5. IF THERE ARE ATTACHMENTS:

  • See if they are duplicates. If so, delete all but one. You’ll reduce the download time for folks with slow internet and you won’t contribute to some people’s Inboxes go over their quotas.
  • People often send around videos and other files that are 5MB or bigger and yet the same video can be found on YouTube, etc. If the attachments in your email are bigger than 100kB or so (bigger than a medium-sized picture) see if you can find it on the web: if the name of the attachment is (e.g.) aBigHonkinVideo.wmv go to Google et al and search for that name and chances are you will find it online.  Sending the URL takes up a couple of Bytes – sending the whole video takes millions of Bytes.
  • Don’t forward files ending in .EXE or .COM  Even MS Word and MS Excel files could be infected so only forward if you are SURE it’s clean and if you’ve scanned it first.


PETITIONS:

These emails state a position then ask you to add your name and address and forward it.  The email can be forwarded on and on and can collect thousands of names and email addresses.

The completed petition is actually worth a couple of bucks to a professional spammer because of the wealth of valid names and email addresses contained therein.  Do not ever put your email address on any petition.

If you want to support the petition, send it as your own personal letter to the intended recipient.   Your position may carry more weight as a personal letter than a laundry list of names and e-mail addresses on a petition. And don't believe the stories that say that the email is being tracked. However, keep in mind that most e-mail petitions that are forwarded with just a list of names are worthless because they do not fully identify the signer by street address, etc.
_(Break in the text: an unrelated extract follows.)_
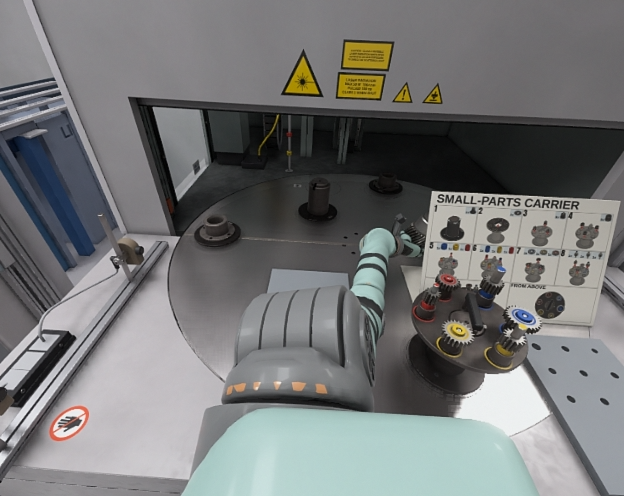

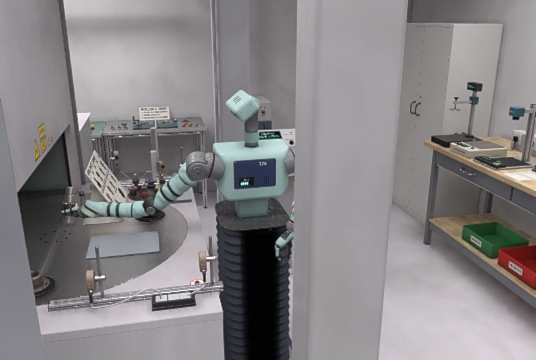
An email does does not prove that the signer really signed it (it can be easily edited as we’re learning here).

Some of the other emails to delete and not forward are:

A. The ones that say something like, 'Send this email to 10 people and you'll see something great happen.'
B. And don't let the “bad luck” ones scare you either. Please do us all a favor and trash them.

C. Before you forward an  'Amber Alert', or a 'Virus Alert',  etc, check it out at

www.snopes.com
urbanlegends.about.com
www.truthorfiction.com

or look it up using a good search engine like Google or Yahoo before forwarding. Most of them are messages that have been circling the net for YEARS!
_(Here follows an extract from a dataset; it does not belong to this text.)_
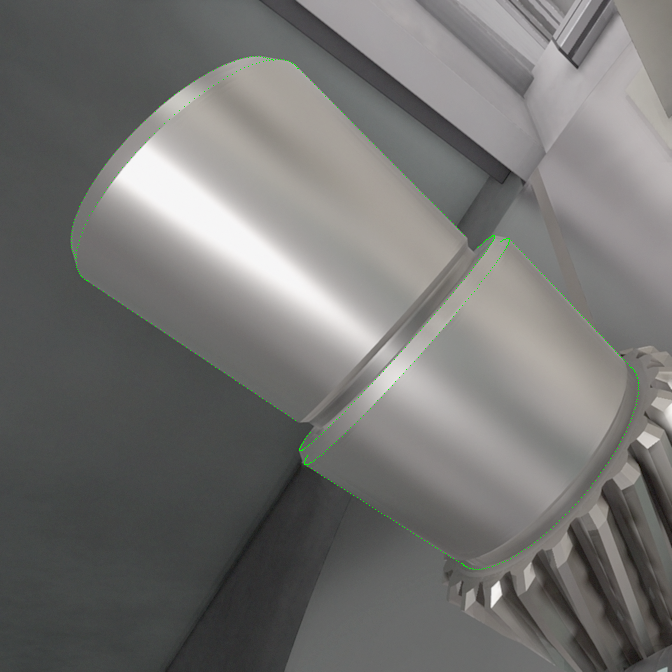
Point C above is important. Once an email intended to be passed around gets into “the wild” it’s out of control forever. It’s out of your control because people can edit it and change your intended message. It’s out of control because if the status of the subject changes over time, the email cannot be changed to reflect this or even be withdrawn. It’s like those Africanized bees that were accidentally released in South America back in 1955 and have moved north ever since. They are taking over European apian colonies and cannot be stopped. The best thing to do is to post your message on a web site, blog, etc. Anyplace public, on the Internet, that you have control of. Then just send the URL to that document to people. If your campaign to eradicate Glovner’s Disease becomes moot because it truly becomes eradicated, you can change the text of the web page thanking people for their contributions. An email asking for donations won’t continue around the internet for ever and ever. And, as mentioned, a URL takes up a couple of bytes while that long article may take up thousands multiplied by every person who gets it times all the people THEY send it to, etc. As an example, the original content for this article was posted on the web and all you really need to do is to forward

http://web.TheIdealist.net/consumer/emails.html

to your friends and not the actual text.

Finally, posting the original online means that it won’t lose its formatting as it gets forwarded each time, eventually becoming a shredded, unreadable, mess.